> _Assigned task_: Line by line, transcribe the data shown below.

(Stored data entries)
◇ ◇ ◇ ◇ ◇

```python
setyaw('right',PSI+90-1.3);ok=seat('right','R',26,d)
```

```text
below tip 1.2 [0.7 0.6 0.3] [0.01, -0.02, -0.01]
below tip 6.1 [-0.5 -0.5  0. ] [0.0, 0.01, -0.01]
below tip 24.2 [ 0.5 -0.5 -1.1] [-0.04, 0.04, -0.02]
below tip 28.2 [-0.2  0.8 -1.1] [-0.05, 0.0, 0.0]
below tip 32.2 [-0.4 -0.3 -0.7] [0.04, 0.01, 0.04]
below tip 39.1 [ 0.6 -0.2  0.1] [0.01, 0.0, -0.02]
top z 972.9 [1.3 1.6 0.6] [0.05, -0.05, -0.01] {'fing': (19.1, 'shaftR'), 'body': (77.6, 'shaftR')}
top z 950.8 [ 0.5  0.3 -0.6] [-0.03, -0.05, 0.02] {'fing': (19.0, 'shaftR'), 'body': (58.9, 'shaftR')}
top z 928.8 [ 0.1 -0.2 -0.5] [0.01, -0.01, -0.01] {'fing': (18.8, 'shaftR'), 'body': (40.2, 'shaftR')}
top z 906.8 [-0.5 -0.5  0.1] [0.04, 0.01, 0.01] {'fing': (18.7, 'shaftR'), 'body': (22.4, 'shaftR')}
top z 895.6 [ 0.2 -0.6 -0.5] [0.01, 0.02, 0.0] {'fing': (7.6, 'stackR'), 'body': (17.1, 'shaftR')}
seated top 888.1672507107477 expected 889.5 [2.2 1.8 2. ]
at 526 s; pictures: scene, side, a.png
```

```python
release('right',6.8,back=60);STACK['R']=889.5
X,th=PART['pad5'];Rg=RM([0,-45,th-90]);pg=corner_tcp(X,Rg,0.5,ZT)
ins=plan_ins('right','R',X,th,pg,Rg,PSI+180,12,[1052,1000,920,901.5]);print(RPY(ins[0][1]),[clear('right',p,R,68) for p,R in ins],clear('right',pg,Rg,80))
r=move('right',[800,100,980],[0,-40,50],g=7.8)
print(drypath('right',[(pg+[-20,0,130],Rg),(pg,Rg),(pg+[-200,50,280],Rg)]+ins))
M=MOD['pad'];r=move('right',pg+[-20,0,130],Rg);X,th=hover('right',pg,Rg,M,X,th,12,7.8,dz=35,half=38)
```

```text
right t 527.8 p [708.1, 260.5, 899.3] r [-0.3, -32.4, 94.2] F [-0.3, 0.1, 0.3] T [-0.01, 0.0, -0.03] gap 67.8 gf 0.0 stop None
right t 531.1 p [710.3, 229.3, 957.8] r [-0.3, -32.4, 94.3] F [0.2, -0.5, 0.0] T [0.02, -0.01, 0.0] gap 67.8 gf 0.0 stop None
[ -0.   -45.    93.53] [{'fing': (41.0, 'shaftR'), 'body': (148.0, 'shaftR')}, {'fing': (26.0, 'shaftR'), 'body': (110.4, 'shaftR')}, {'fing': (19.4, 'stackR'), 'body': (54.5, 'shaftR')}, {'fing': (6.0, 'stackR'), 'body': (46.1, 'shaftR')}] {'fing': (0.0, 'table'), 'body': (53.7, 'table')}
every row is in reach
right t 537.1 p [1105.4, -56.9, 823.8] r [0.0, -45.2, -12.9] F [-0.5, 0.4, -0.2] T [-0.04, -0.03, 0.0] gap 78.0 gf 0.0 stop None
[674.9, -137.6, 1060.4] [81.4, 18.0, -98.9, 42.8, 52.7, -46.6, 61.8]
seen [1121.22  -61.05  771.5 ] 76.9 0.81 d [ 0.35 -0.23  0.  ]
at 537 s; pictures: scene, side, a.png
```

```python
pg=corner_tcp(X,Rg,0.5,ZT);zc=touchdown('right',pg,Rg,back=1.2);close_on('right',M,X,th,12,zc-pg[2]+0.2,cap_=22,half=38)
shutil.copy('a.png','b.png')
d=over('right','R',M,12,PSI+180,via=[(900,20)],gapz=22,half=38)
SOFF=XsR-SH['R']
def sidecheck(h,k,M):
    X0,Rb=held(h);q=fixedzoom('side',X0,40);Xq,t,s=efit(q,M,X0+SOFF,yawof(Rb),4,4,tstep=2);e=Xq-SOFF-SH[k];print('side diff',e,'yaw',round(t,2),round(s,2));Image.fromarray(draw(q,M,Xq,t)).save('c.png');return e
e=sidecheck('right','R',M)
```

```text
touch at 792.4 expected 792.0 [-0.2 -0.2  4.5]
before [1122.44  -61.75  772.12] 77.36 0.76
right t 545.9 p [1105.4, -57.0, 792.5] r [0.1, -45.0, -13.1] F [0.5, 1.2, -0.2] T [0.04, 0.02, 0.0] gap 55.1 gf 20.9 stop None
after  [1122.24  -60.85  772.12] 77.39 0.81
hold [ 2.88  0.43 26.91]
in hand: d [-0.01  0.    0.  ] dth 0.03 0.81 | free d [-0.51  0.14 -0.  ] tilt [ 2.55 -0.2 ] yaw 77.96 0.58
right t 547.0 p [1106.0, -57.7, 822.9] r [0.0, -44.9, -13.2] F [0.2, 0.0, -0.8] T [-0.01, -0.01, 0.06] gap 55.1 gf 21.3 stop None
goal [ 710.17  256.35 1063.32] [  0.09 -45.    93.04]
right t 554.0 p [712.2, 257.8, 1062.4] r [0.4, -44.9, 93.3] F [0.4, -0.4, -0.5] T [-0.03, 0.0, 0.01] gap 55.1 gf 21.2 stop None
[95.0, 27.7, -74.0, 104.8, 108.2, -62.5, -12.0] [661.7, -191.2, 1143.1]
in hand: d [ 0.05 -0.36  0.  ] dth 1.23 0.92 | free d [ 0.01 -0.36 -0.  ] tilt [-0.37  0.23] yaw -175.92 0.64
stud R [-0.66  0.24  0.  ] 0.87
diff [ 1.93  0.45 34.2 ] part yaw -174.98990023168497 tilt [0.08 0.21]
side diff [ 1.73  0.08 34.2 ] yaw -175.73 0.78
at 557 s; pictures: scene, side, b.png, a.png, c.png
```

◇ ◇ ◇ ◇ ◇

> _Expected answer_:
```python
setyaw('right',PSI+90-1.3);ok=seat('right','R',26,d)
```

```text
below tip 1.2 [0.7 0.6 0.3] [0.01, -0.02, -0.01]
below tip 6.1 [-0.5 -0.5  0. ] [0.0, 0.01, -0.01]
below tip 24.2 [ 0.5 -0.5 -1.1] [-0.04, 0.04, -0.02]
below tip 28.2 [-0.2  0.8 -1.1] [-0.05, 0.0, 0.0]
below tip 32.2 [-0.4 -0.3 -0.7] [0.04, 0.01, 0.04]
below tip 39.1 [ 0.6 -0.2  0.1] [0.01, 0.0, -0.02]
top z 972.9 [1.3 1.6 0.6] [0.05, -0.05, -0.01] {'fing': (19.1, 'shaftR'), 'body': (77.6, 'shaftR')}
top z 950.8 [ 0.5  0.3 -0.6] [-0.03, -0.05, 0.02] {'fing': (19.0, 'shaftR'), 'body': (58.9, 'shaftR')}
top z 928.8 [ 0.1 -0.2 -0.5] [0.01, -0.01, -0.01] {'fing': (18.8, 'shaftR'), 'body': (40.2, 'shaftR')}
top z 906.8 [-0.5 -0.5  0.1] [0.04, 0.01, 0.01] {'fing': (18.7, 'shaftR'), 'body': (22.4, 'shaftR')}
top z 895.6 [ 0.2 -0.6 -0.5] [0.01, 0.02, 0.0] {'fing': (7.6, 'stackR'), 'body': (17.1, 'shaftR')}
seated top 888.1672507107477 expected 889.5 [2.2 1.8 2. ]
at 526 s; pictures: scene, side, a.png
```

```python
release('right',6.8,back=60);STACK['R']=889.5
X,th=PART['pad5'];Rg=RM([0,-45,th-90]);pg=corner_tcp(X,Rg,0.5,ZT)
ins=plan_ins('right','R',X,th,pg,Rg,PSI+180,12,[1052,1000,920,901.5]);print(RPY(ins[0][1]),[clear('right',p,R,68) for p,R in ins],clear('right',pg,Rg,80))
r=move('right',[800,100,980],[0,-40,50],g=7.8)
print(drypath('right',[(pg+[-20,0,130],Rg),(pg,Rg),(pg+[-200,50,280],Rg)]+ins))
M=MOD['pad'];r=move('right',pg+[-20,0,130],Rg);X,th=hover('right',pg,Rg,M,X,th,12,7.8,dz=35,half=38)
```

```text
right t 527.8 p [708.1, 260.5, 899.3] r [-0.3, -32.4, 94.2] F [-0.3, 0.1, 0.3] T [-0.01, 0.0, -0.03] gap 67.8 gf 0.0 stop None
right t 531.1 p [710.3, 229.3, 957.8] r [-0.3, -32.4, 94.3] F [0.2, -0.5, 0.0] T [0.02, -0.01, 0.0] gap 67.8 gf 0.0 stop None
[ -0.   -45.    93.53] [{'fing': (41.0, 'shaftR'), 'body': (148.0, 'shaftR')}, {'fing': (26.0, 'shaftR'), 'body': (110.4, 'shaftR')}, {'fing': (19.4, 'stackR'), 'body': (54.5, 'shaftR')}, {'fing': (6.0, 'stackR'), 'body': (46.1, 'shaftR')}] {'fing': (0.0, 'table'), 'body': (53.7, 'table')}
every row is in reach
right t 537.1 p [1105.4, -56.9, 823.8] r [0.0, -45.2, -12.9] F [-0.5, 0.4, -0.2] T [-0.04, -0.03, 0.0] gap 78.0 gf 0.0 stop None
[674.9, -137.6, 1060.4] [81.4, 18.0, -98.9, 42.8, 52.7, -46.6, 61.8]
seen [1121.22  -61.05  771.5 ] 76.9 0.81 d [ 0.35 -0.23  0.  ]
at 537 s; pictures: scene, side, a.png
```

```python
pg=corner_tcp(X,Rg,0.5,ZT);zc=touchdown('right',pg,Rg,back=1.2);close_on('right',M,X,th,12,zc-pg[2]+0.2,cap_=22,half=38)
shutil.copy('a.png','b.png')
d=over('right','R',M,12,PSI+180,via=[(900,20)],gapz=22,half=38)
SOFF=XsR-SH['R']
def sidecheck(h,k,M):
    X0,Rb=held(h);q=fixedzoom('side',X0,40);Xq,t,s=efit(q,M,X0+SOFF,yawof(Rb),4,4,tstep=2);e=Xq-SOFF-SH[k];print('side diff',e,'yaw',round(t,2),round(s,2));Image.fromarray(draw(q,M,Xq,t)).save('c.png');return e
e=sidecheck('right','R',M)
```

```text
touch at 792.4 expected 792.0 [-0.2 -0.2  4.5]
before [1122.44  -61.75  772.12] 77.36 0.76
right t 545.9 p [1105.4, -57.0, 792.5] r [0.1, -45.0, -13.1] F [0.5, 1.2, -0.2] T [0.04, 0.02, 0.0] gap 55.1 gf 20.9 stop None
after  [1122.24  -60.85  772.12] 77.39 0.81
hold [ 2.88  0.43 26.91]
in hand: d [-0.01  0.    0.  ] dth 0.03 0.81 | free d [-0.51  0.14 -0.  ] tilt [ 2.55 -0.2 ] yaw 77.96 0.58
right t 547.0 p [1106.0, -57.7, 822.9] r [0.0, -44.9, -13.2] F [0.2, 0.0, -0.8] T [-0.01, -0.01, 0.06] gap 55.1 gf 21.3 stop None
goal [ 710.17  256.35 1063.32] [  0.09 -45.    93.04]
right t 554.0 p [712.2, 257.8, 1062.4] r [0.4, -44.9, 93.3] F [0.4, -0.4, -0.5] T [-0.03, 0.0, 0.01] gap 55.1 gf 21.2 stop None
[95.0, 27.7, -74.0, 104.8, 108.2, -62.5, -12.0] [661.7, -191.2, 1143.1]
in hand: d [ 0.05 -0.36  0.  ] dth 1.23 0.92 | free d [ 0.01 -0.36 -0.  ] tilt [-0.37  0.23] yaw -175.92 0.64
stud R [-0.66  0.24  0.  ] 0.87
diff [ 1.93  0.45 34.2 ] part yaw -174.98990023168497 tilt [0.08 0.21]
side diff [ 1.73  0.08 34.2 ] yaw -175.73 0.78
at 557 s; pictures: scene, side, b.png, a.png, c.png
```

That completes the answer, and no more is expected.